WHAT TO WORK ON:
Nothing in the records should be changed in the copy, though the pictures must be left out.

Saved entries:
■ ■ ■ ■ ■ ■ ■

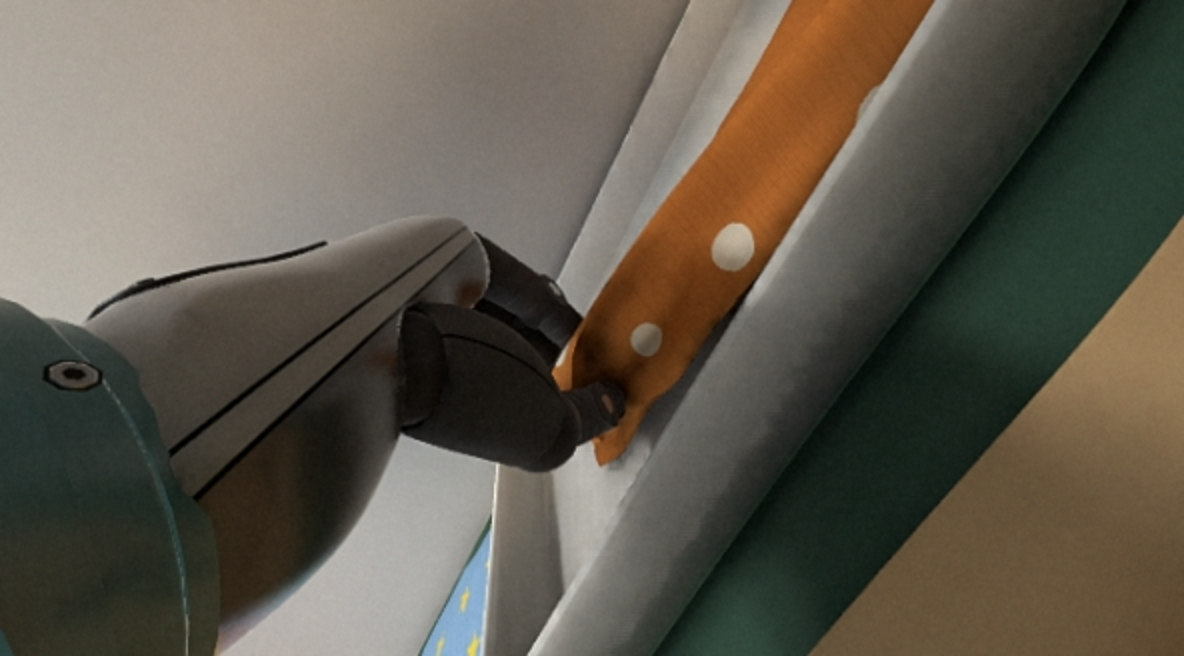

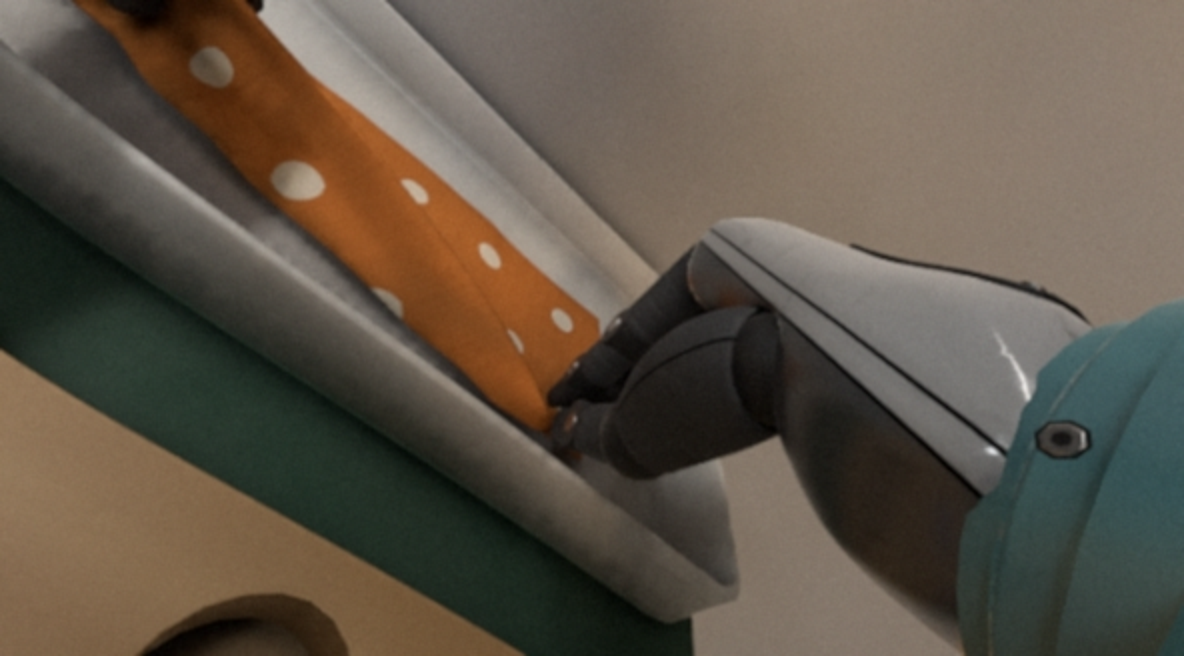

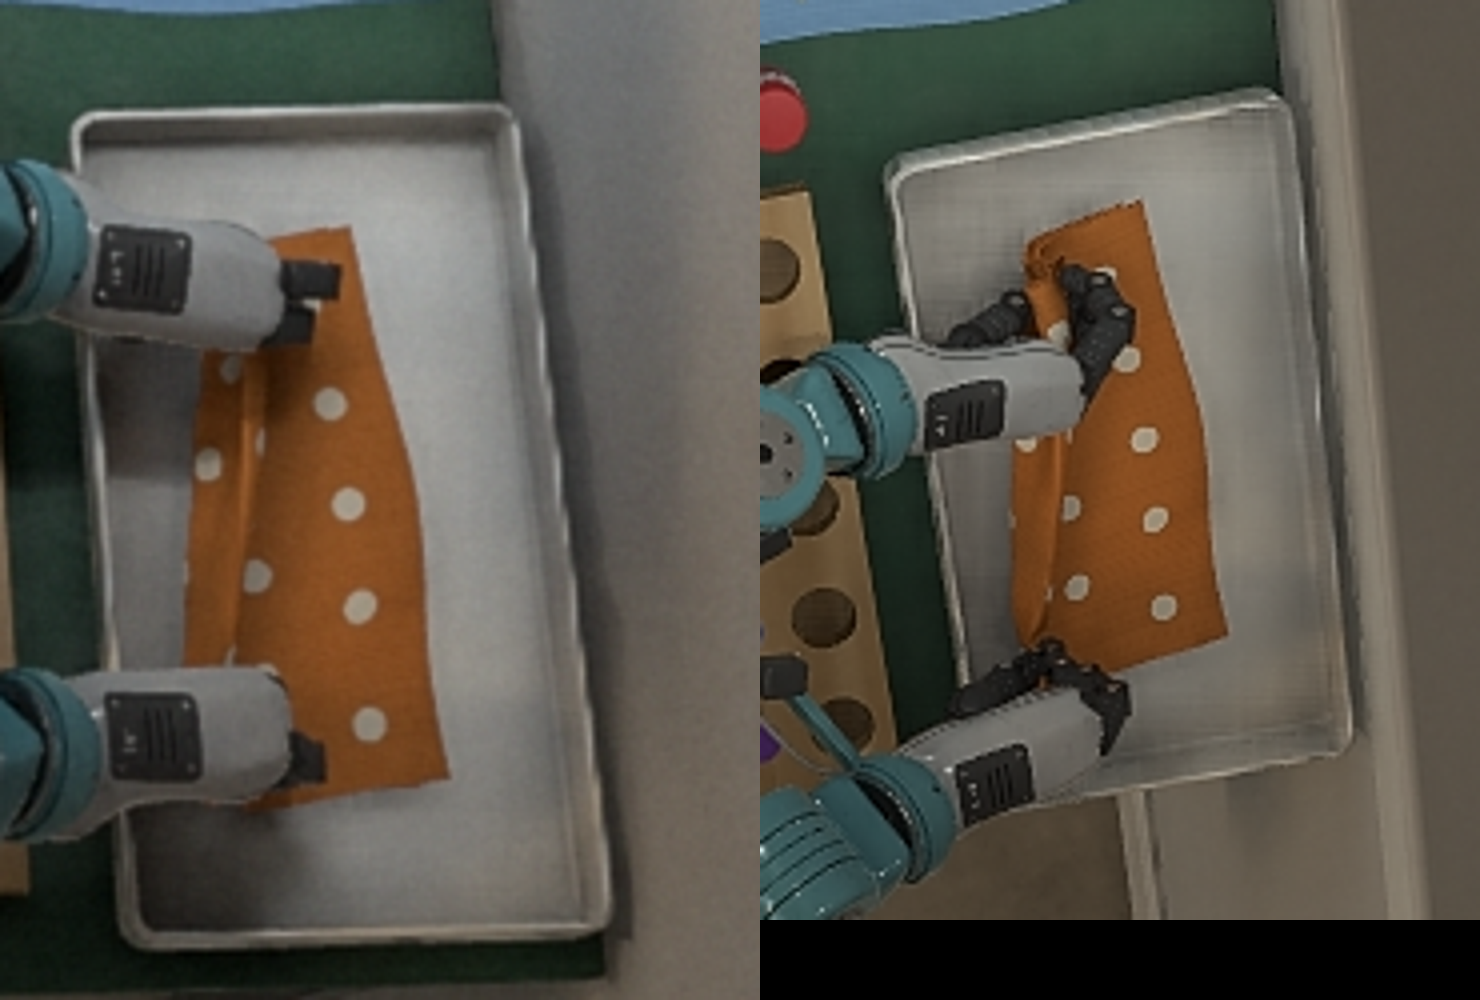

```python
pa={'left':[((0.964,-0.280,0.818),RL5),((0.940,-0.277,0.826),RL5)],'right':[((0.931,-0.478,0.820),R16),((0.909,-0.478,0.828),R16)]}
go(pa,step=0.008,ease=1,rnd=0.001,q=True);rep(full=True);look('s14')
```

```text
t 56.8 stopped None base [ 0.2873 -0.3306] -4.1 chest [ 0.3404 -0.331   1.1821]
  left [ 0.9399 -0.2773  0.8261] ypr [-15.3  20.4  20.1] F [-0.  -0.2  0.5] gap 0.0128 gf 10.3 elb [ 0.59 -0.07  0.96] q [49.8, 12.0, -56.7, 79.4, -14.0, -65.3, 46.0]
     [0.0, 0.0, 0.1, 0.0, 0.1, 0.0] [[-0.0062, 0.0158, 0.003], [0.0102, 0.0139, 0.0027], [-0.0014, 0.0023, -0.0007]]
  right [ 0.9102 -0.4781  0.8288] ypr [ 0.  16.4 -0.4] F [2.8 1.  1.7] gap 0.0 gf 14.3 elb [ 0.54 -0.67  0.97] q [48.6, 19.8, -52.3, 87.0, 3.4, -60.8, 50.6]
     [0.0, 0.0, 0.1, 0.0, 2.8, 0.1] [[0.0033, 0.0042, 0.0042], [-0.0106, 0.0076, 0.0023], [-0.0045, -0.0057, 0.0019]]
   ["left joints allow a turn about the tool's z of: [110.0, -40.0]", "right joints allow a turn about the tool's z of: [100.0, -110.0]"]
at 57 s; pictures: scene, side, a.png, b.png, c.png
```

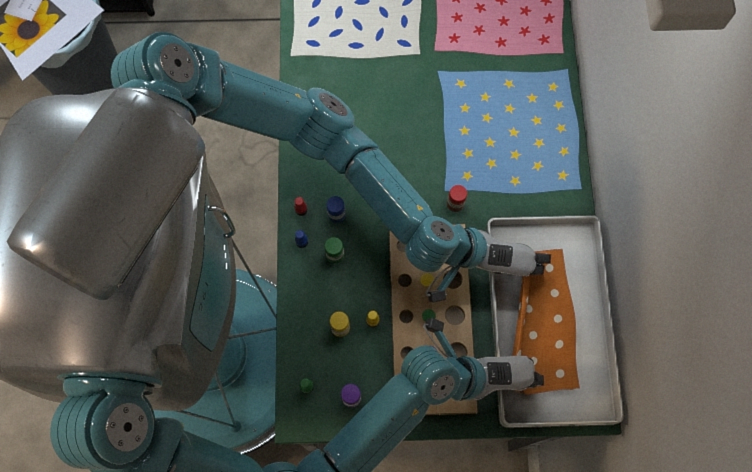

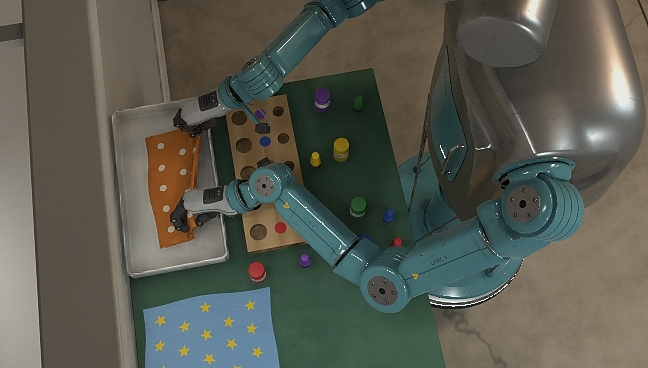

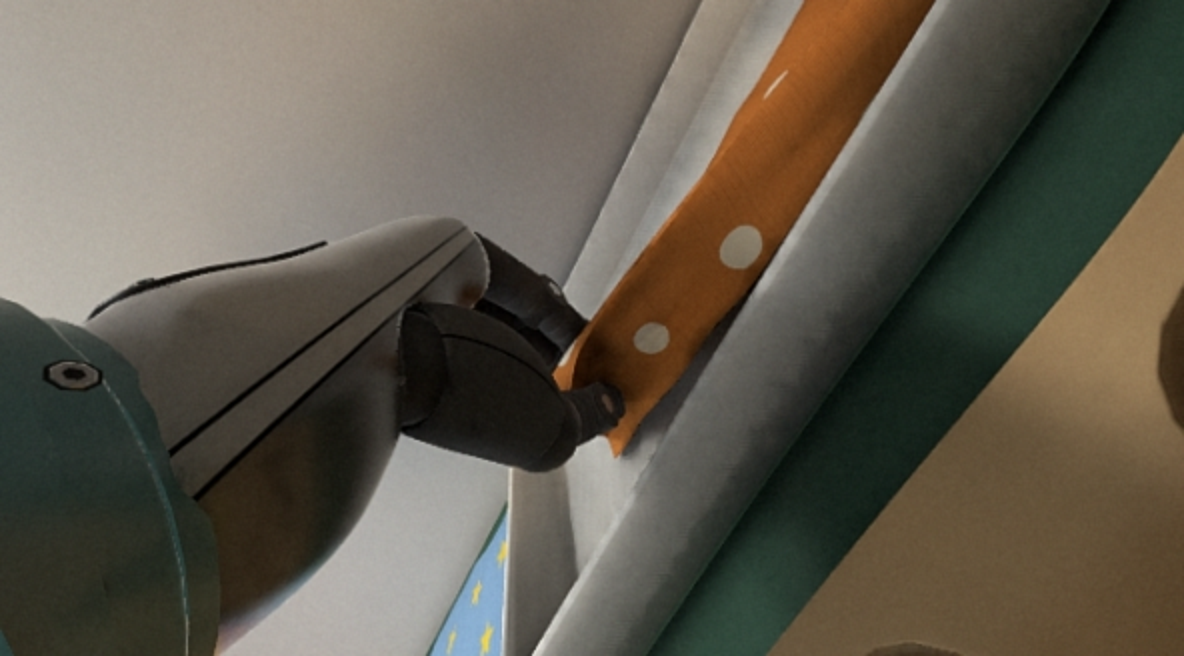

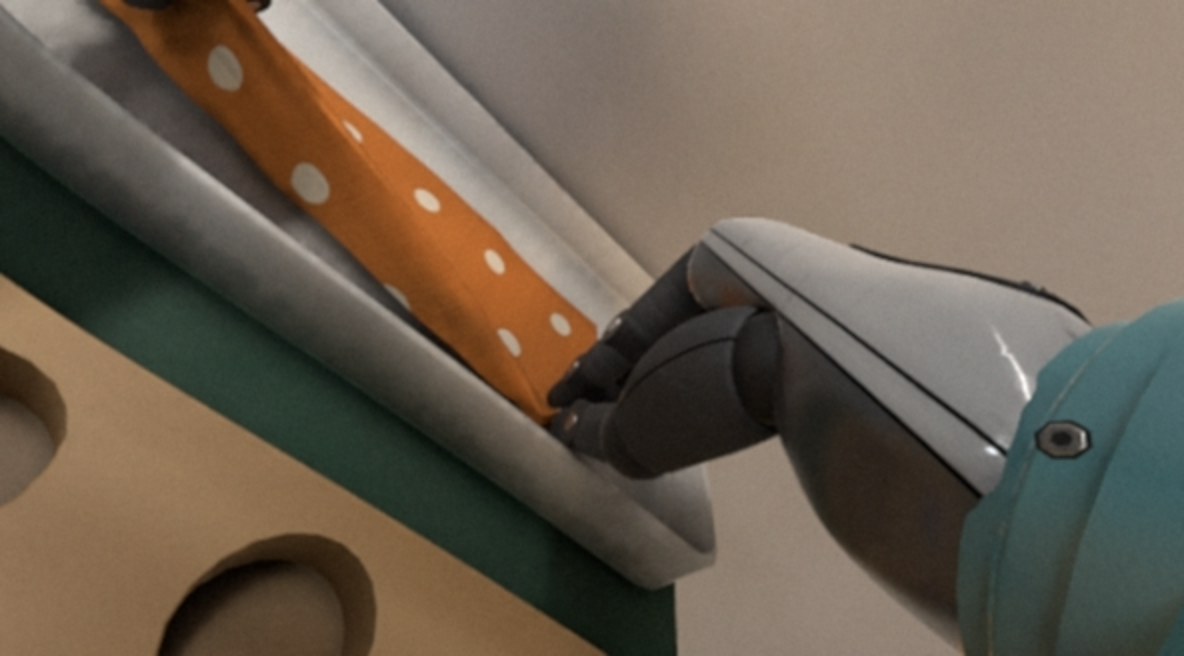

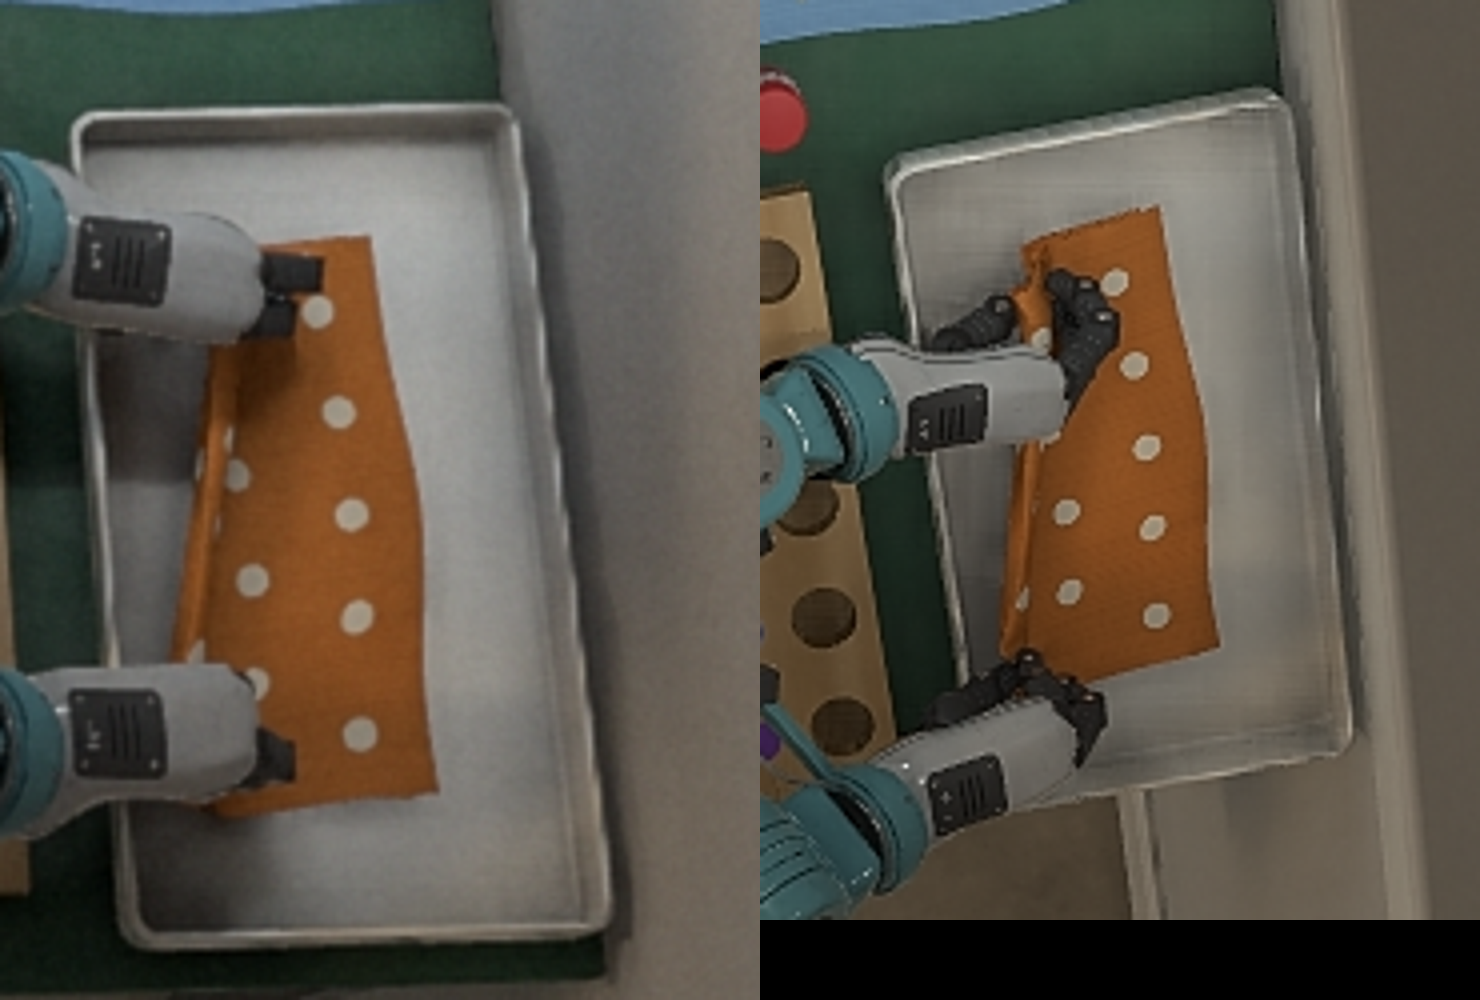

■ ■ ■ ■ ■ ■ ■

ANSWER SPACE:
```python
pa={'left':[((0.964,-0.280,0.818),RL5),((0.940,-0.277,0.826),RL5)],'right':[((0.931,-0.478,0.820),R16),((0.909,-0.478,0.828),R16)]}
go(pa,step=0.008,ease=1,rnd=0.001,q=True);rep(full=True);look('s14')
```

```text
t 56.8 stopped None base [ 0.2873 -0.3306] -4.1 chest [ 0.3404 -0.331   1.1821]
  left [ 0.9399 -0.2773  0.8261] ypr [-15.3  20.4  20.1] F [-0.  -0.2  0.5] gap 0.0128 gf 10.3 elb [ 0.59 -0.07  0.96] q [49.8, 12.0, -56.7, 79.4, -14.0, -65.3, 46.0]
     [0.0, 0.0, 0.1, 0.0, 0.1, 0.0] [[-0.0062, 0.0158, 0.003], [0.0102, 0.0139, 0.0027], [-0.0014, 0.0023, -0.0007]]
  right [ 0.9102 -0.4781  0.8288] ypr [ 0.  16.4 -0.4] F [2.8 1.  1.7] gap 0.0 gf 14.3 elb [ 0.54 -0.67  0.97] q [48.6, 19.8, -52.3, 87.0, 3.4, -60.8, 50.6]
     [0.0, 0.0, 0.1, 0.0, 2.8, 0.1] [[0.0033, 0.0042, 0.0042], [-0.0106, 0.0076, 0.0023], [-0.0045, -0.0057, 0.0019]]
   ["left joints allow a turn about the tool's z of: [110.0, -40.0]", "right joints allow a turn about the tool's z of: [100.0, -110.0]"]
at 57 s; pictures: scene, side, a.png, b.png, c.png
```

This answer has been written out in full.